To meet traffic demand predictions, the global air traffic management (ATM) system needs to be changed. Several visions on future ATM operations exist. A commonality between the different visions is 4D Trajectory management. This function enables plan-based operation as opposed to the state-based approach of the present system. Plan-based operation enables the optimization of traffic flows by generating 4D trajectories. A part of the traffic flow generation process is scheduling.

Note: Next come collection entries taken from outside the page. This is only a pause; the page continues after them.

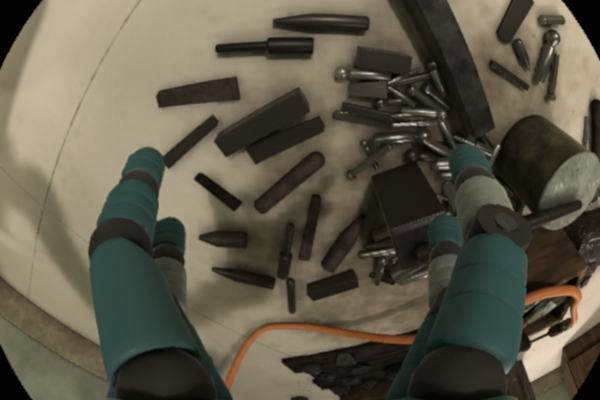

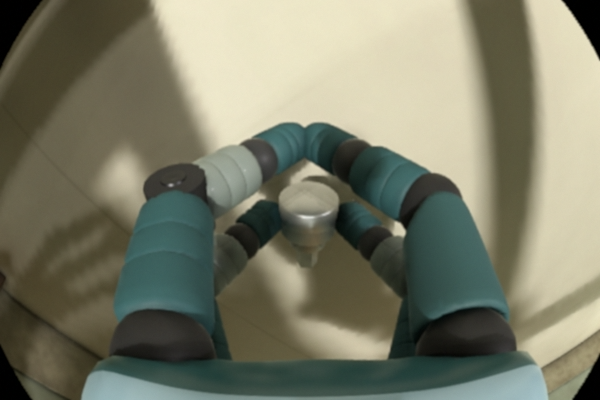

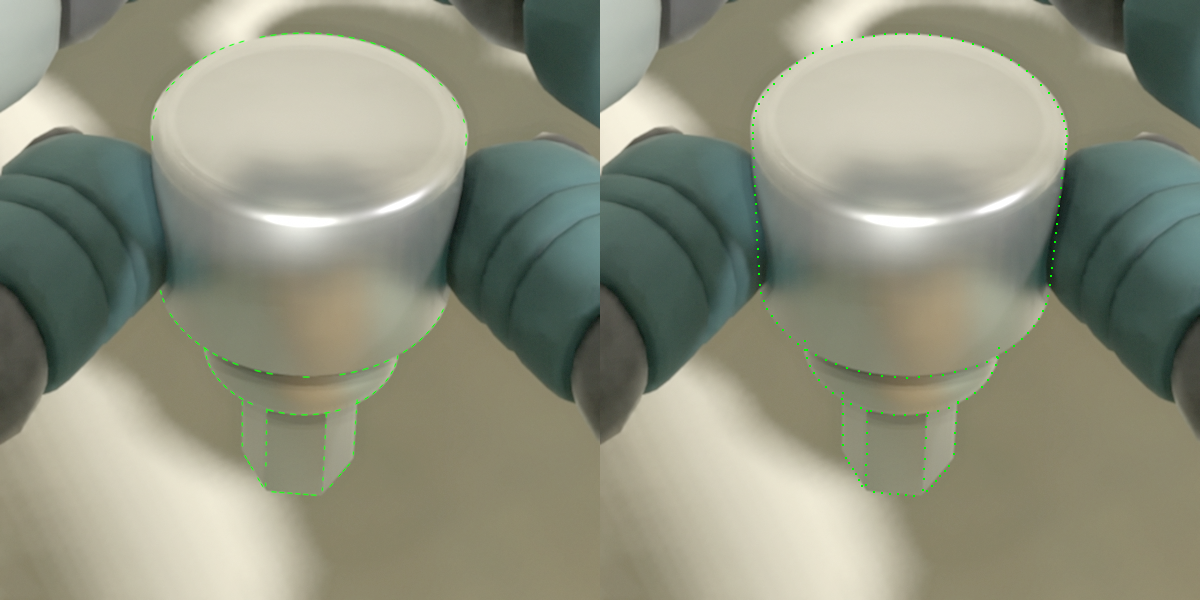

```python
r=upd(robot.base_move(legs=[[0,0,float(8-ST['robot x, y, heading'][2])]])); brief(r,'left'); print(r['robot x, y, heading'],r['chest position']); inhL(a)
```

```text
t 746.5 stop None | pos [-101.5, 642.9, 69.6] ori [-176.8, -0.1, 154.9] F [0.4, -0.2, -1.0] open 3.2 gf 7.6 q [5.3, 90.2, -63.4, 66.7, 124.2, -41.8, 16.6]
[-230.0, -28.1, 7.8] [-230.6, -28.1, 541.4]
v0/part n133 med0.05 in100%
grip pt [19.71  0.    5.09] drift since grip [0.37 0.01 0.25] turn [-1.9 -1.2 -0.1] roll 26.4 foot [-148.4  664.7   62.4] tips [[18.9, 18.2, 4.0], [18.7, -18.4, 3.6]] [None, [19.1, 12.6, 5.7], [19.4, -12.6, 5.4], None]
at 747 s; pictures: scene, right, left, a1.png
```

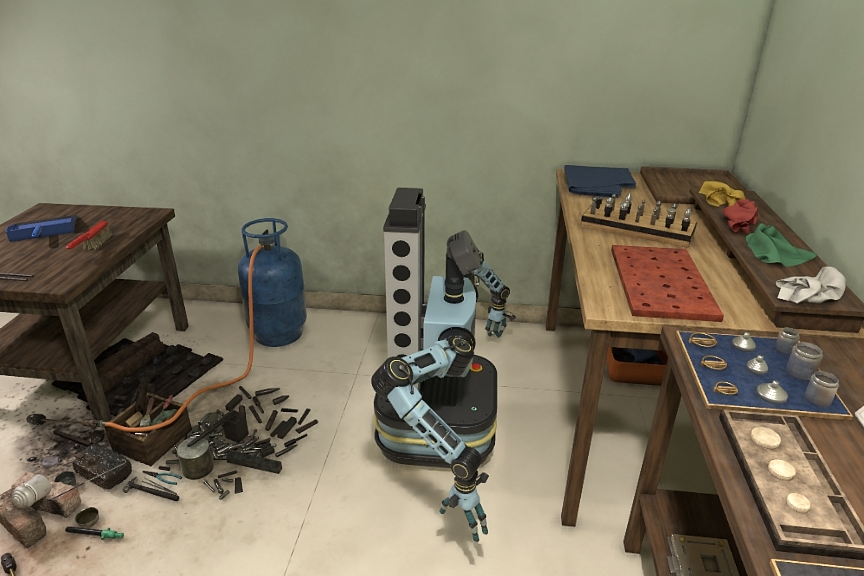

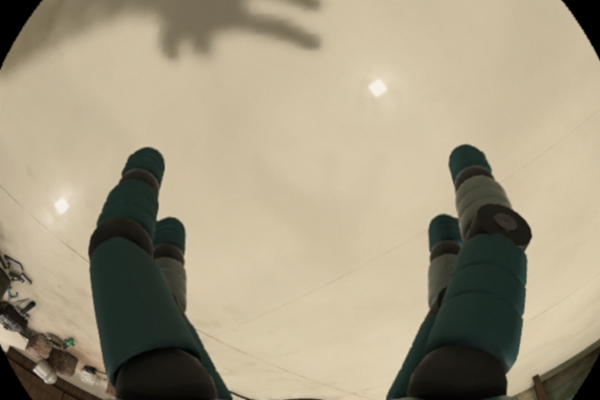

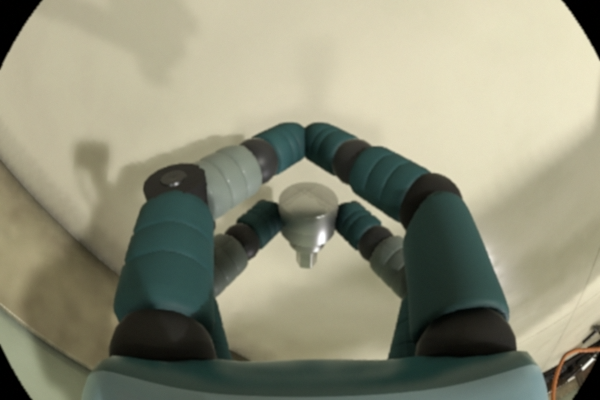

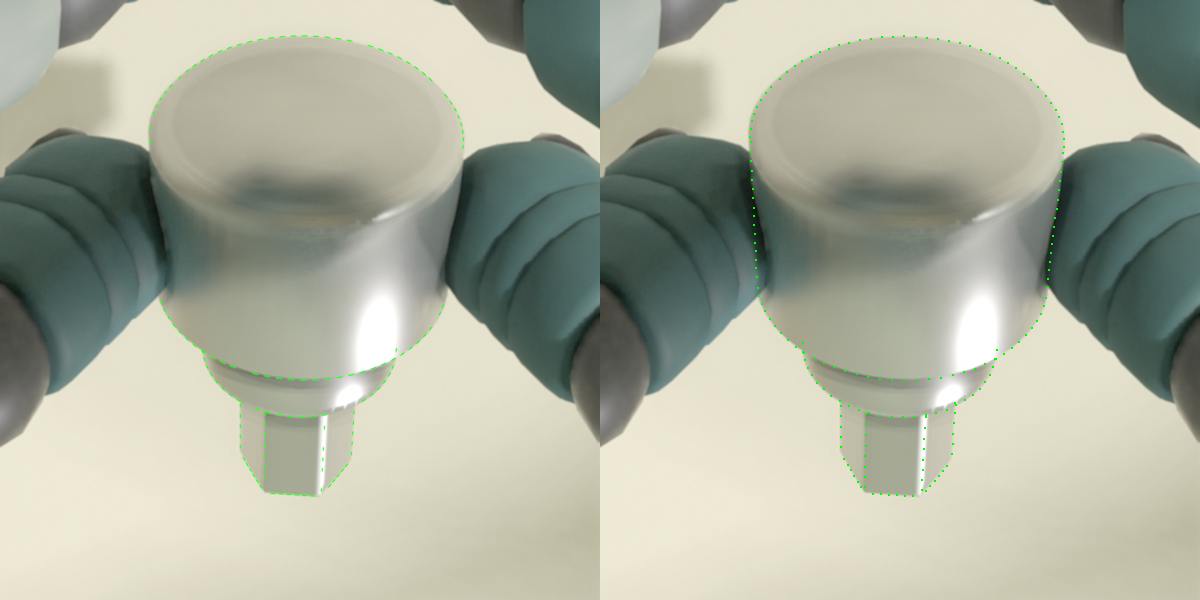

The research presented in this thesis focuses on these scheduling opportunities. In this research the scheduling opportunities for departure traffic at a runway are investigated. A study of the existing literature showed that the most common scheduling algorithms currently available can be divided into four categories: first come first served, brand-and-bound, greedy search and genetic algorithms. A simulation environment is designed for evaluation of the departure scheduling algorithms using various input parameters like traffic situation, airport map and algorithm. The four algorithm categories are evaluated on output aspects like delay and robustness of the schedule and are compared with the current method of traffic scheduling.
The evaluation of the scheduling algorithms shows that the performance of the current method of scheduling departure traffic performs well in comparison with the tested algorithms. In case of no disturbances the genetic algorithm performs slightly better than the current method, but the other algorithms do not have a better performance. When disturbances are taken into account, a bigger performance increase can be obtained by using scheduling algorithms.